The new PyViz.org initiative is designed to eliminate these difficulties by streamlining differences and incompatibilities between many of the packages, providing additional functionality where necessary to optimize key steps and providing a comprehensive set of examples and tutorials that show how to put the packages together into solutions for real problems.

James Bednar guides you through an overall workflow for building interactive notebooks and dashboards visualizing even billions of data points interactively, with graphical widgets allowing custom control over data selection, filtering, and display options—all using only a few dozen lines of code. James also demonstrates how the same approach can be used to make it simple to work with live streaming data, complex custom interactivity, very-high-dimensional datasets, and geographic data.
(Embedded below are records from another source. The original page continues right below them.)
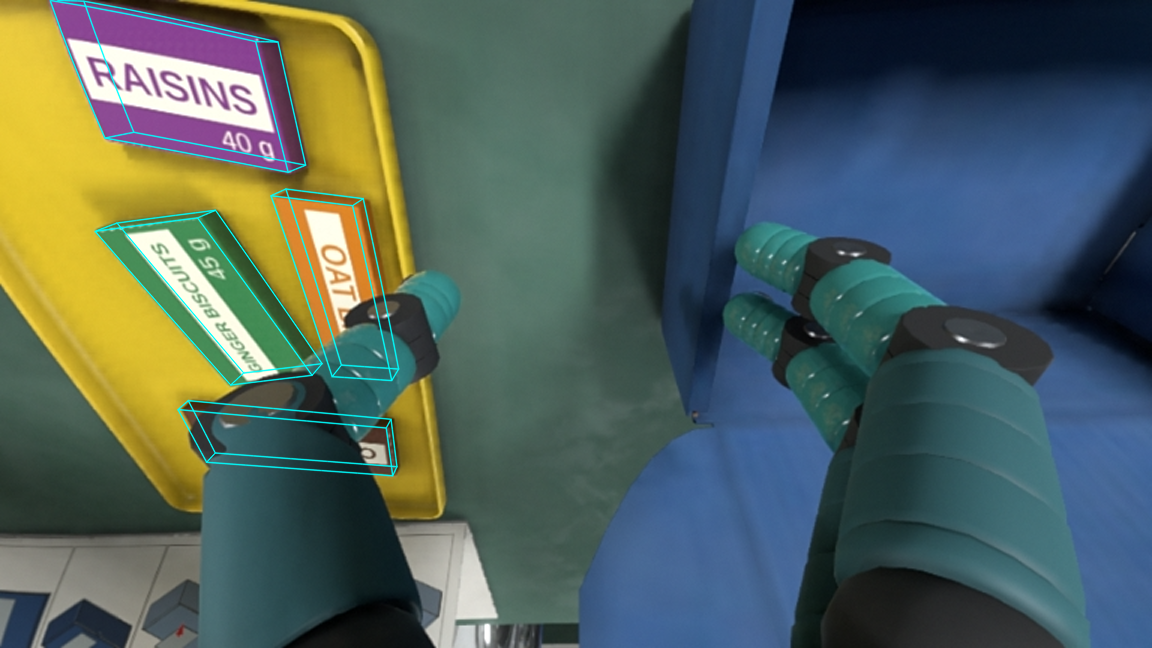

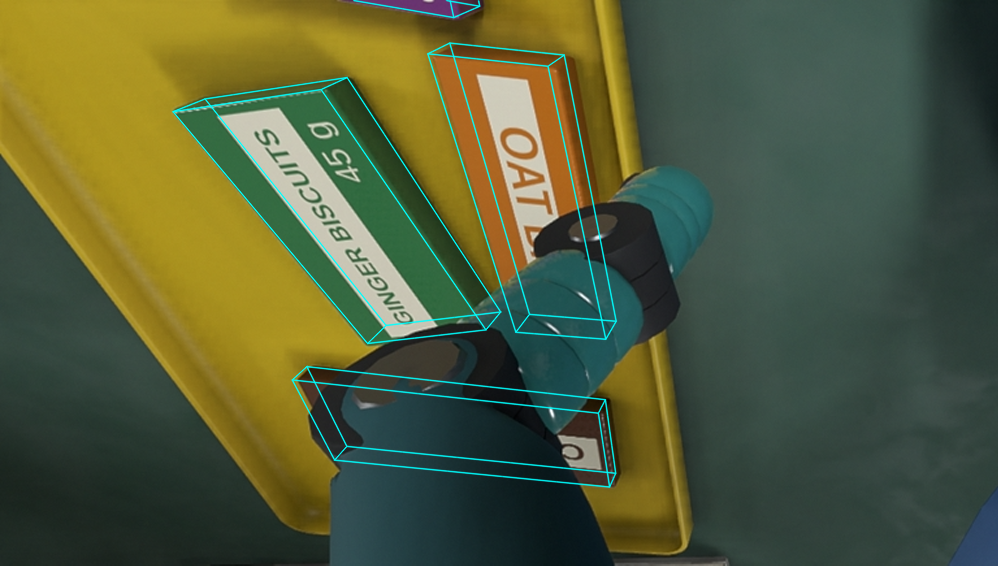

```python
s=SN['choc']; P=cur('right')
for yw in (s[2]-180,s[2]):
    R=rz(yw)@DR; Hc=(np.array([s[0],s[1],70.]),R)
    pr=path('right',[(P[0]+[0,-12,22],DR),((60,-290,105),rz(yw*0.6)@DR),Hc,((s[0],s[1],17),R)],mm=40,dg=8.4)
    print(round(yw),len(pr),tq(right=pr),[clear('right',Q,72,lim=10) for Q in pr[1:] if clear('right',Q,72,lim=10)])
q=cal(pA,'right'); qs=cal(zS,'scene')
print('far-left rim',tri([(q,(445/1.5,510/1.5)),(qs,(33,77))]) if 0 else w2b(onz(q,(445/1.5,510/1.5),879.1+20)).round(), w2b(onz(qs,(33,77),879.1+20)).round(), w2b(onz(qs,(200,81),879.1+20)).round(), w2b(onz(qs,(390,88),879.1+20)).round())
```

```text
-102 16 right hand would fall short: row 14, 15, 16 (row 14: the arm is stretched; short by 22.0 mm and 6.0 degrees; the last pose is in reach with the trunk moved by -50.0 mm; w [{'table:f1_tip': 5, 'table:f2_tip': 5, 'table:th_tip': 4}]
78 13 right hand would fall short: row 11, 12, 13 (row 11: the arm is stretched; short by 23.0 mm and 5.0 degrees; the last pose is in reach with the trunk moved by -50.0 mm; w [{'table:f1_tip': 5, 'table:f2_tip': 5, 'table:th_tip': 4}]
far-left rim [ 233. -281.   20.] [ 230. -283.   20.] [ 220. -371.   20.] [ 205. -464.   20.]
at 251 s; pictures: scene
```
This workflow is based on using the following open source Python packages in a Jupyter Notebook environment, each labeled with the problem(s) it addresses from the above list:

  • HoloViews and GeoViews: Declarative specification for visualizable and plottable objects (1)
  • Param: Declarative specification for user-modifiable parameters (1, 2)
  • Conda: Flexible dependency tracking for building reproducible environments (3)
  • Datashader: Rendering arbitrarily large datasets faithfully as fixed-size images (4)
  • fastparquet: Fast reading of large columnar datasets into memory (5)
  • Dask: Flexibly dispatching computational tasks to cores or processors (5)
  • Numba: Compiling array-based Python code down to fast machine code (5)
  • Bokeh: Building visualization-based web applications flexibly from Python (6)

James demonstrates how to use Conda to coordinate versions of all these packages, Jupyter to stitch them together, fastparquet to load the large datasets quickly, HoloViews and GeoViews to attach metadata to the data that supports automatic visualization later, Param to declare parameters and ranges of interest to the user independently of the notebook mechanisms that will later become widgets automatically, Datashader to render the entire dataset into an image to avoid overwhelming the browser (and the user), Dask to coordinate Datashader’s computation across cores, Numba to accelerate this computation, Bokeh to deliver the visualization as an interactive figure, and Bokeh Server to deploy the cells as a standalone web application that can be shared with colleagues. All of these steps rely only on freely available, domain-general libraries that each do one thing very well and are designed to work well with each other. The resulting workflow can easily be retargeted for novel analyses and visualizations of other datasets serving other purposes, making it practical to develop and deploy concise, reproducible high-performance interactive visualizations in any domain using Python.

Photo of James Bednar

James Bednar

Anaconda

James Bednar is a senior solutions architect at Anaconda. Previously, Jim was a lecturer and researcher in computational neuroscience at the University of Edinburgh, Scotland, and a software and hardware engineer at National Instruments. He manages the open source Python projects datashader, HoloViews, GeoViews, ImaGen, and Param. He has published more than 50 papers and books about the visual system, data visualization, and software development. Jim holds a PhD in computer science from the University of Texas as well as degrees in electrical engineering and philosophy.